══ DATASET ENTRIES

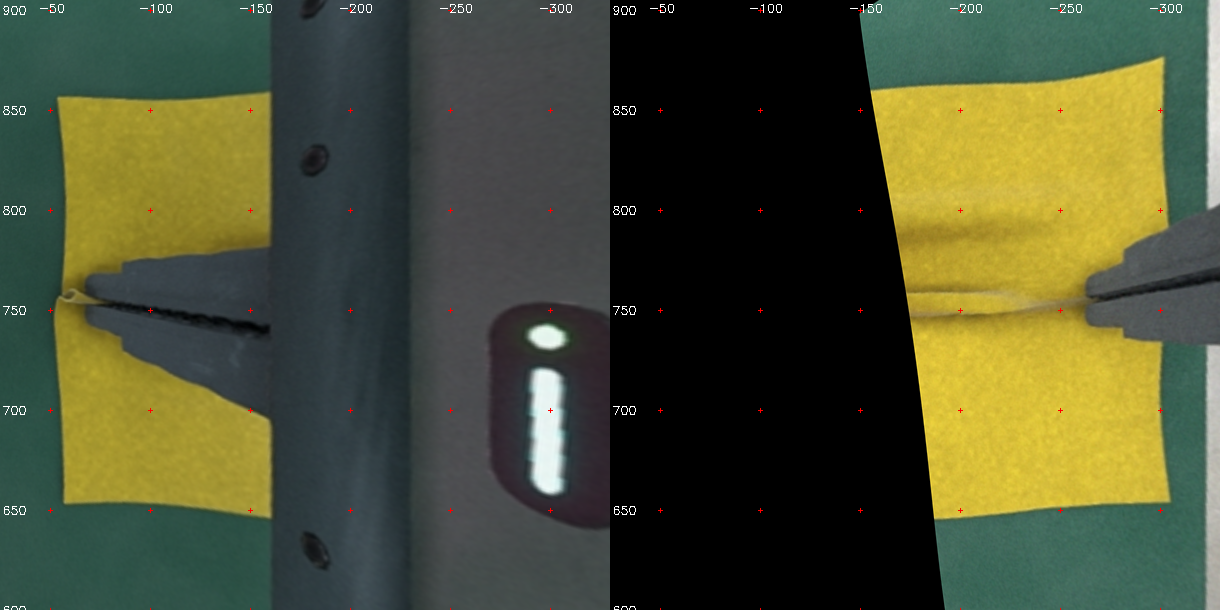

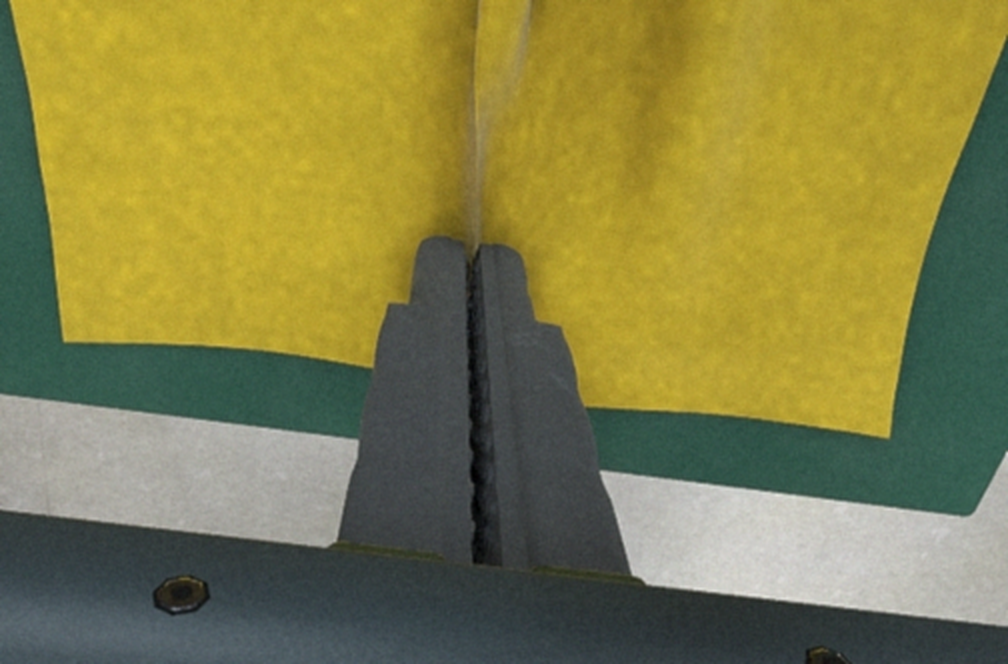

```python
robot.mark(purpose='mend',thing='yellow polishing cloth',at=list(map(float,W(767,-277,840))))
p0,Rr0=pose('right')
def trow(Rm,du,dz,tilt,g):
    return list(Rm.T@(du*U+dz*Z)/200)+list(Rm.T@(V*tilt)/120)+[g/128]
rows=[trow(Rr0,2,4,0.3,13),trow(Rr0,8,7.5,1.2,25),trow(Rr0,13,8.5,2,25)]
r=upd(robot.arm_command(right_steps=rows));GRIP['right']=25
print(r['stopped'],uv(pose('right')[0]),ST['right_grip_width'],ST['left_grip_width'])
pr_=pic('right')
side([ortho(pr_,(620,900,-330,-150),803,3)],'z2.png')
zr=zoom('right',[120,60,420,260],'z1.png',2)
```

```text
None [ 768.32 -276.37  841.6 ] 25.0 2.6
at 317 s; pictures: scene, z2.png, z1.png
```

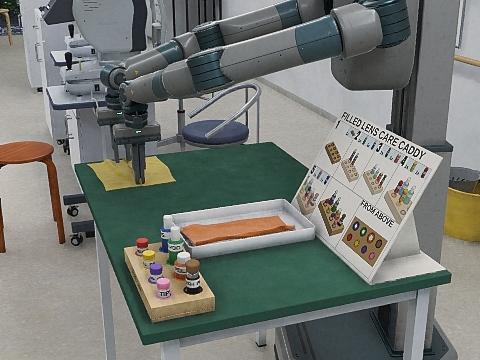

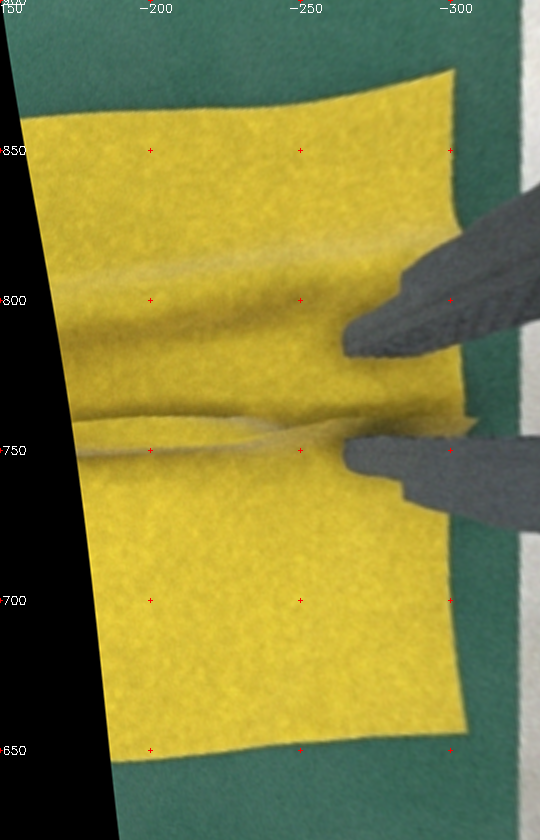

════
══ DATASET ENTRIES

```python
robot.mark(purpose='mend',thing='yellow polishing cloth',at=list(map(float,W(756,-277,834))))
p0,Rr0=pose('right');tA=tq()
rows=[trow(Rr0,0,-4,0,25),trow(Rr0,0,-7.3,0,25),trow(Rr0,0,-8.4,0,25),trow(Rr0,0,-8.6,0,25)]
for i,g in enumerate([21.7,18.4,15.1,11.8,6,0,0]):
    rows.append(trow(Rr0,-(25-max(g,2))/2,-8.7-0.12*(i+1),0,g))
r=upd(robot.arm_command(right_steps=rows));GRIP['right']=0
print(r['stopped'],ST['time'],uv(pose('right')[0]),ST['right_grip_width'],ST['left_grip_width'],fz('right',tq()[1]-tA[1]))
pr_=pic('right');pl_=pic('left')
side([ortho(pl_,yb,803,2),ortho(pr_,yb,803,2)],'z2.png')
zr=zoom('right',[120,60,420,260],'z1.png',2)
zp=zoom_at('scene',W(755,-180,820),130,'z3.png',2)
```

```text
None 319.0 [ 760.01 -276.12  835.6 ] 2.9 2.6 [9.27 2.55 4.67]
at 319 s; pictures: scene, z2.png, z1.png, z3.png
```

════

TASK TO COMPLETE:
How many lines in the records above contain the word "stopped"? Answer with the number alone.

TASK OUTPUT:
2